My favorite people are connected that way including myself. Yeah I said it. I like that about myself and I love it when people feel and express their connection to the life around them and so often the people that do that in my life are not just women but people who are very connected to the
feminine to the all-encompassing sort of juicy, flowing aspects of life that that the, uh, you know, immanent—the indwelling parts of life and the poetry that I love tends to be connected in that way as well so that’s why poetry. Inspiration. Um a few years ago my son read this book by Fridrick Erlings called Boy on the Edge. It’s a beautiful book—I highly recommend it—and in it he says, “It’s important to spread poems over all the places where something bad has happened,” and that really speaks to me. It spoke to me then it speaks to me now in terms of how it is that poetry makes me feel better. How it is that if it doesn’t make me feel better because sometimes it is honest and crushing. At the very least it makes me feel connected and understood somehow.
That book made me feel inspired and poetry makes me feel inspired Dickinson’s life—Emily Dickinson’s life—makes me feel inspired. I was also very inspired by this poem from my daughter, Alexandra Variano, that I ran across. Alexandra is a writer and an actor and is so filled with life and deep seeing and knowing. She published this poem on her blog in 2018 and I ran across it the other day and so I thought I would share it with you. It’s so beautiful, it’s called “Blackberries”:
We rode off the beaten path
(As we tend to do),
Looking for nothing but peace and freedom from the bumpy road.
And as usual,
We found the sheltered secrets:
Just waiting to be devoured.
This tradition is the trend of our time together.

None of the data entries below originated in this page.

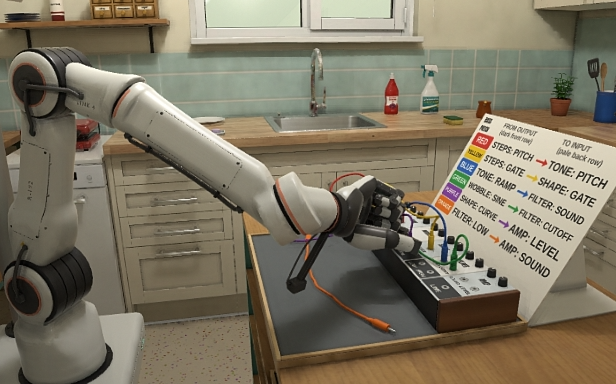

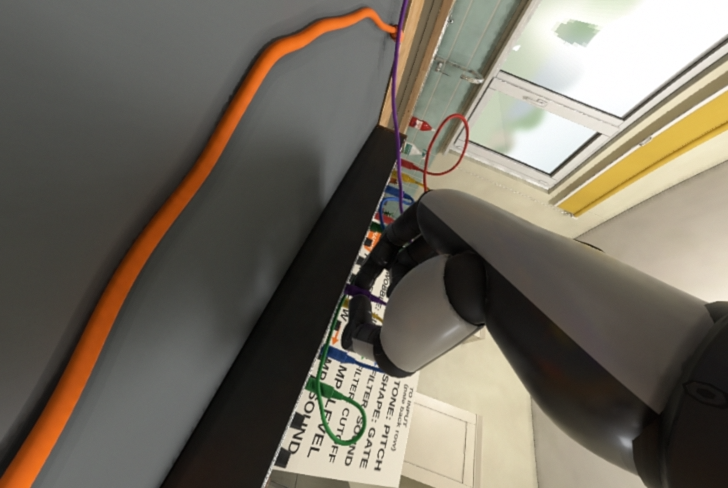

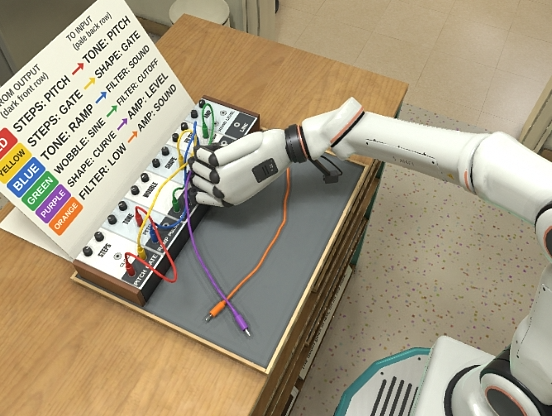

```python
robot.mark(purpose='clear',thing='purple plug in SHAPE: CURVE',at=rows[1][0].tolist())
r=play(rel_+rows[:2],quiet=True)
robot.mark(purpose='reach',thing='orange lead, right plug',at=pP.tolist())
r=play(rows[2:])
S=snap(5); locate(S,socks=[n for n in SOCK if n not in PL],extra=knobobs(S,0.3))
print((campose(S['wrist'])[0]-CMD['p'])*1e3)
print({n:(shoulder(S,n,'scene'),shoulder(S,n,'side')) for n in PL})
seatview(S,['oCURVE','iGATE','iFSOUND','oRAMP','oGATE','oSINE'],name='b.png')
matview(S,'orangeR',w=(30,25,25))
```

We stumble endlessly upon beauty
And the fruits of the Earth.
Our winding conversations
Sweep us through infinite fields
Of crackling summer grass,
And carry us along on the soft sea breeze.
We wade in deep waters,
Dipping our feet into possibilities for the future –
Daring to dream –
To imagine something different.
I wouldn’t have it any other way
Between she and I, though.
She tirelessly pulls me
Through the fog of my limitations,
Transforming it into a glittering mist,
Magical and refreshing.
The shimmering spray
Paints me with a new coat that is brighter
And filled with wisdom.
It seeps through my skin,
Changing me on a molecular level,
And planting the seed of hope
For the next generation.
When I was young,
We used to pick blackberries with my Grandmother.
The scent was just as sweet,
But the vines more tangled.
The small, secluded field was our own Secret Garden,
Tucked away behind her humble, but homey house.

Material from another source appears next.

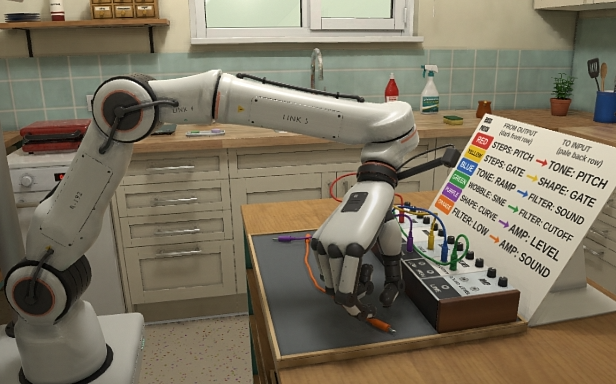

In this little corner of my Grandmother’s world,
The air was fresh and clear,
Not smogged by cigarette smoke
Or stale whiskey breath.
How could I know the depths of her dark history,
When my head was nestled among the brambles,
My hand outstretched,
As if they could carry me toward the plumpest prize.
I am part
Of a powerful matriarchal line.
We are a bunch of
But we have each,
At some point,
Neglected our power.
We have silenced our own voices,
Turned the other cheek,
Rather than standing up
And speaking our truth.
My truth is buried beneath my skin.
It is in the lives
And experiences of
and the women before them I never knew.
I wish I had taken the time
To talk with my Grandmas,
To show interest in their lives –
Before they ended.
But for now,
I am blessed with the Light that is my Mom.

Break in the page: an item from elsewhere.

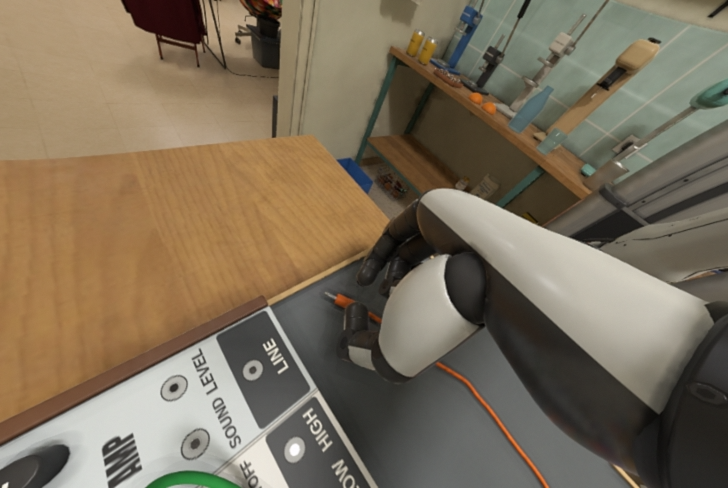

And I won’t take that for granted.
I won’t waste a second
Of our precious Time.
So I didn’t read that to you because of all the flattering things it said about me although it is nice. I read it because it so encompasses it so um elucidates the feeling that I have every day about being a mother in this world. What it doesn’t elucidate is sometimes how hard that could be (or maybe it does). Maybe that’s the unspoken truth that she mentions but this time, this time in human history
is a time when we are finding our voices and our power. Not just my matrilineal line but women and other marginalized folks are finding our voices and our power and it is gut-wrenching some days and it’s liberating and empowering other days.
You know I ran across this piece of paper this morning on my desk it’s like a little note I wrote to myself that I got from someone else. It says “does this empower, create, and uplift?” and that’s so subjective or seemingly so subjective. Often as women or people of color or any other marginalized person starts finding their voice there’s a an impulse from others to try to shut it down to try to smack it down and say, oh how dare you! don’t say that it’s, you know, hashtag not all men—that kind of thing.
That like, if we’re saying this thing happened to me, this thing happened to me, then the person that was responsible for making it happen wants to deny the truth of it because they—and let’s face it often he—doesn’t want to acknowledge it. Doesn’t want to acknowledge that that’s what happened, doesn’t want to acknowledge the pain that perhaps he caused or they caused and so if i’m speaking my truth, if my daughter is speaking her truth, if any poet anywhere feels that they have to hide their truth or sort of obfuscate their truth within words, you know, metaphors, so that it’s more palatable for other people that’s okay and maybe that is preferred sometimes, but I don’t think it always has to be that way. I think that we’re at a time when our words—whatever they ar—we know they have power and we know that we can push through and create positive change because of those words.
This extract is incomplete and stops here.